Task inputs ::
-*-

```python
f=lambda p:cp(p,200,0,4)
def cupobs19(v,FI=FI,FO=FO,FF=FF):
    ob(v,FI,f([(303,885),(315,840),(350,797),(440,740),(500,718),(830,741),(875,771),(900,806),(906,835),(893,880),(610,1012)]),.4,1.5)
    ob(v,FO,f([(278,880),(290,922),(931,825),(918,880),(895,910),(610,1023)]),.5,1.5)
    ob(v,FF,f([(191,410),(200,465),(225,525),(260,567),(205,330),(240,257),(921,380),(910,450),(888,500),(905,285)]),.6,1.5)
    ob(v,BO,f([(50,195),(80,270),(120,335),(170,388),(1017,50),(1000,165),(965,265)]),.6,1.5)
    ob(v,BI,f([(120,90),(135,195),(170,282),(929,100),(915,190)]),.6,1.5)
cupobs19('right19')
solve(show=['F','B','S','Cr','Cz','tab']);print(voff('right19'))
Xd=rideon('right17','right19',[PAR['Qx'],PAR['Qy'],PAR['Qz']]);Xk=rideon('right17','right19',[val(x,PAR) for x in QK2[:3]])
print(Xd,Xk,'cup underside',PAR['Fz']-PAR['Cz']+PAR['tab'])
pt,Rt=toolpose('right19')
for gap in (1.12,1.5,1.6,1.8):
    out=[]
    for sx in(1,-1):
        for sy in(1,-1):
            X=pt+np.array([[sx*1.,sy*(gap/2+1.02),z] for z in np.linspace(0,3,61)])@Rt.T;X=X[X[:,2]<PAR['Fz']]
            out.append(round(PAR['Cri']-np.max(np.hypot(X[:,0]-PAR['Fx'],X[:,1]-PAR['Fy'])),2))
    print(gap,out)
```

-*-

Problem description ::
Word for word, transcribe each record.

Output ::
```python
f=lambda p:cp(p,200,0,4)
def cupobs19(v,FI=FI,FO=FO,FF=FF):
    ob(v,FI,f([(303,885),(315,840),(350,797),(440,740),(500,718),(830,741),(875,771),(900,806),(906,835),(893,880),(610,1012)]),.4,1.5)
    ob(v,FO,f([(278,880),(290,922),(931,825),(918,880),(895,910),(610,1023)]),.5,1.5)
    ob(v,FF,f([(191,410),(200,465),(225,525),(260,567),(205,330),(240,257),(921,380),(910,450),(888,500),(905,285)]),.6,1.5)
    ob(v,BO,f([(50,195),(80,270),(120,335),(170,388),(1017,50),(1000,165),(965,265)]),.6,1.5)
    ob(v,BI,f([(120,90),(135,195),(170,282),(929,100),(915,190)]),.6,1.5)
cupobs19('right19')
solve(show=['F','B','S','Cr','Cz','tab']);print(voff('right19'))
Xd=rideon('right17','right19',[PAR['Qx'],PAR['Qy'],PAR['Qz']]);Xk=rideon('right17','right19',[val(x,PAR) for x in QK2[:3]])
print(Xd,Xk,'cup underside',PAR['Fz']-PAR['Cz']+PAR['tab'])
pt,Rt=toolpose('right19')
for gap in (1.12,1.5,1.6,1.8):
    out=[]
    for sx in(1,-1):
        for sy in(1,-1):
            X=pt+np.array([[sx*1.,sy*(gap/2+1.02),z] for z in np.linspace(0,3,61)])@Rt.T;X=X[X[:,2]<PAR['Fz']]
            out.append(round(PAR['Cri']-np.max(np.hypot(X[:,0]-PAR['Fx'],X[:,1]-PAR['Fy'])),2))
    print(gap,out)
```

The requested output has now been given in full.